“The inner wilderness is a reflection of the wild and messy beauty in nature. These can be places of great power and mystery, yet their power stands right inside of us, hidden in plain sight.”
Ken McCormick is a visual artist and deep ecology advocate who traces his ancestry back to the cave painters of France and Spain— the richest source of Palaeolithic art in the world.
Ken paints modern art from a neo-archaic perspective, reworking the themes of indigenous and pre-agricultural small-scale societies for a contemporary audience in contemporary times. As his ancestors ventured into these caves, painting their visions onto the walls— so too he speaks with respect for the spirit of our wild lands and the rewilding of human values.
40 years ago, Ken took on the role as the public voice of Greenpeace in their original office in Vancouver, and since those pioneer days, has journeyed forward onto the path of creating context-rich imagery that helps increase the physical and spiritual links of humanity to this amazing planet we inhabit.
Ken is a passionate narrator of the deep ecology, biocentrism, wilderness protection, and agroecology, with credits that include:
Greenpeace. Wrote and illustrated fundraising programs including: protecting St. Lawrence beluga whale populations, The Greenpeace Struggle To Save The Great Whales, Antarctica biodiversity protection, The Planet Earth Monthly Cheque-Up fundraising program, the world’s first annual report printed on 100% post-consumer recycled paper, and an award-winning 30-second animated public-service TV announcement calling for the protection of Antarctica as a world park.
The Salmon Recipes.
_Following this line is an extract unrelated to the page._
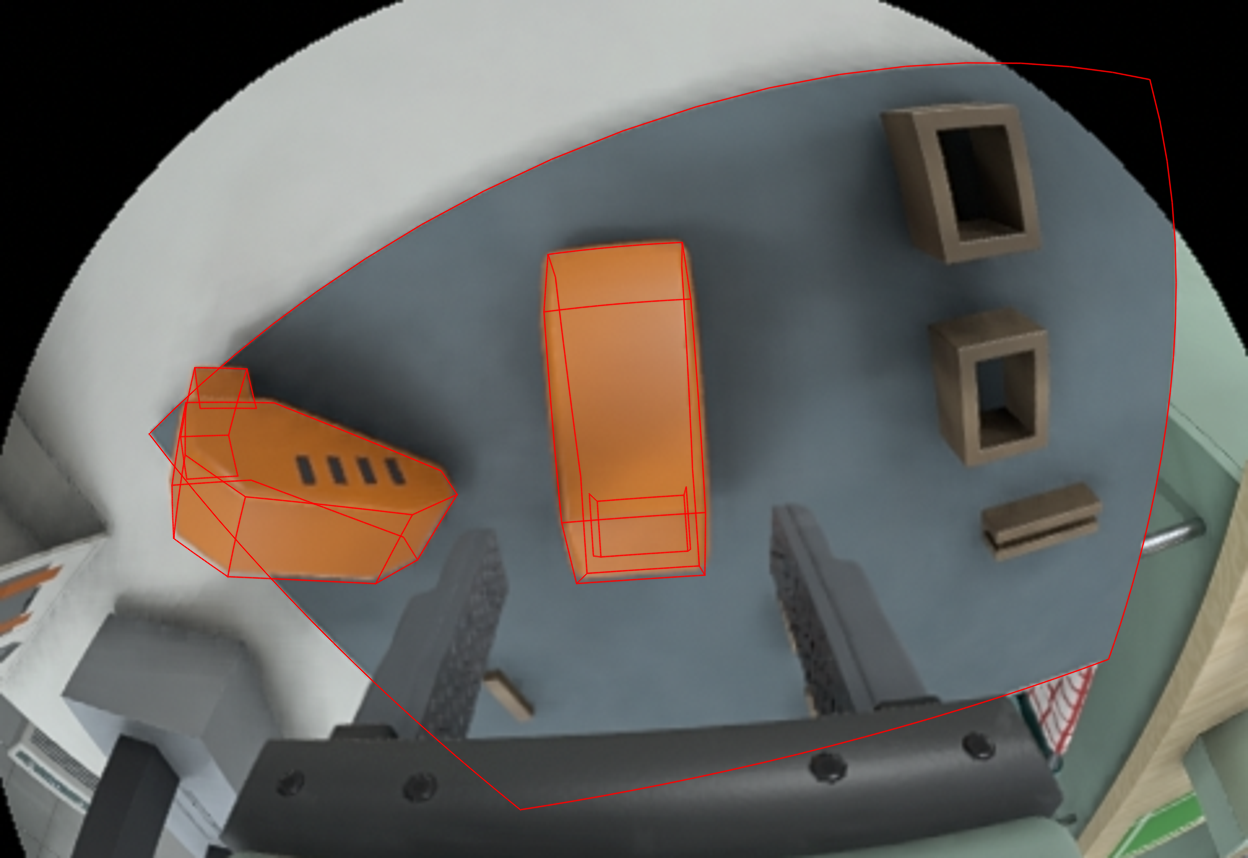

Designed an ethnographic cookbook documenting the culinary practices of First Nations people along the Canadian North Pacific Coast, using stories of how their historic fishing culture would be destroyed by a proposed tar-sands pipeline and supertanker port proposed in their traditional salmon fishing territories.
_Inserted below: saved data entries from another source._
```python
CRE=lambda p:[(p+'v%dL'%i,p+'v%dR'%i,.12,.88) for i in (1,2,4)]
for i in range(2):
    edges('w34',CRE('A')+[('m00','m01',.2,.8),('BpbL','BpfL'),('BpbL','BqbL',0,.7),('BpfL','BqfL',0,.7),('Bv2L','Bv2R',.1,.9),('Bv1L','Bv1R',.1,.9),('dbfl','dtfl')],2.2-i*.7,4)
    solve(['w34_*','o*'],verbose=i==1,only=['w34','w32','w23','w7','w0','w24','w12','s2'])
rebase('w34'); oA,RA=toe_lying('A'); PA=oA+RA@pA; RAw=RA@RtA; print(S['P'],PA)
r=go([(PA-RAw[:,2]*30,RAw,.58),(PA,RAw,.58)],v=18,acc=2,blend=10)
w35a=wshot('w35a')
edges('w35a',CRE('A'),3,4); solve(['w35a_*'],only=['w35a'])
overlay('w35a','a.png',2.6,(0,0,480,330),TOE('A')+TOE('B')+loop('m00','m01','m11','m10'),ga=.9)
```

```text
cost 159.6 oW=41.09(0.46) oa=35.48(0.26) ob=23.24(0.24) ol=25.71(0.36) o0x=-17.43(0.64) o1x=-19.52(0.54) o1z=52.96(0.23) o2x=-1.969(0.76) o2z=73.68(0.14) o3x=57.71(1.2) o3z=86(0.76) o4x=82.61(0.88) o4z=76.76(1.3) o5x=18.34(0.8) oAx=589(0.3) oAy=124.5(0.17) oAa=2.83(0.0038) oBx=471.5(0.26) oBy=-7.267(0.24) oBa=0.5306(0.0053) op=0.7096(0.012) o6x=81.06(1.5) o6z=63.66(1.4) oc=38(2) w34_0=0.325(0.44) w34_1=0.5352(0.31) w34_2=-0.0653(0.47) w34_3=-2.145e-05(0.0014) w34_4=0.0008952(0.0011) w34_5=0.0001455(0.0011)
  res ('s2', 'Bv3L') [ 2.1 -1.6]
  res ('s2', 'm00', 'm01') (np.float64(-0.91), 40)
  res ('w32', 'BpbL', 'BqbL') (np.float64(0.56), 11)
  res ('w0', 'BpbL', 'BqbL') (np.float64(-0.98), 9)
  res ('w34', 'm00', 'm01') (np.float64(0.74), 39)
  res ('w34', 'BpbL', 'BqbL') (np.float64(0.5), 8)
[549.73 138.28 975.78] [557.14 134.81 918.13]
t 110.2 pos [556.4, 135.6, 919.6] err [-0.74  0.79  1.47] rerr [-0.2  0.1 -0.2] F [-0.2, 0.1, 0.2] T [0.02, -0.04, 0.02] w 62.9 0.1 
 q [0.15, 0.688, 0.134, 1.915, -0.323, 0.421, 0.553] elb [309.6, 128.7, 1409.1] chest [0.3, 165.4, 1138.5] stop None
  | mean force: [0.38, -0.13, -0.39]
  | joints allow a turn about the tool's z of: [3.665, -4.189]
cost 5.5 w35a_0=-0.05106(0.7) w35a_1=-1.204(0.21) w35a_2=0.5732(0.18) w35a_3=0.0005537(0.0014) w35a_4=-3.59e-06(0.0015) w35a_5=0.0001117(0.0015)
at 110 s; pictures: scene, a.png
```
Heritage™. Designed the brand, messaging and packaging of the original, early-agricultural heritage grains product line of Nature’s Path Foods ready-to-eat organic cereals, breakfast bars, granolas, breads, waffles and muesli. Heritage™ introduced pro-active biodiversity protection to North American supermarket shelves.
EnviroKidz™. Designed the brand, messaging and packaging for the world’s first organic ready-to-eat cereals, frozen waffles, and hot cereals product lines for children, promoting our interconnected relationship with endangered animals.
Manna™ Breads. Designed the packaging and marketing material for a line of organic sprouted bread products based on baking methods first developed in pre-agricultural societies.
Wild Salmon Protection. Wrote the Canadian Prime Minister’s Office Salmonid Enhancement Program’s TV, radio and newspaper campaign advocating more government funding for wild salmon preservation.
Artist’s Statement
Red Iron Caves is a neo-archaic expression of the regenerative imagery of small-scale cultures who live in close connection with their land.
My work is designed to help us rewild our own relationship to the land we inhabit. In today’s shifting climate, where industrial civilization is rapidly eating away the battered and bruised remains of the natural world, I intend for my work to help re-grow humanity’s original connections to our living planet.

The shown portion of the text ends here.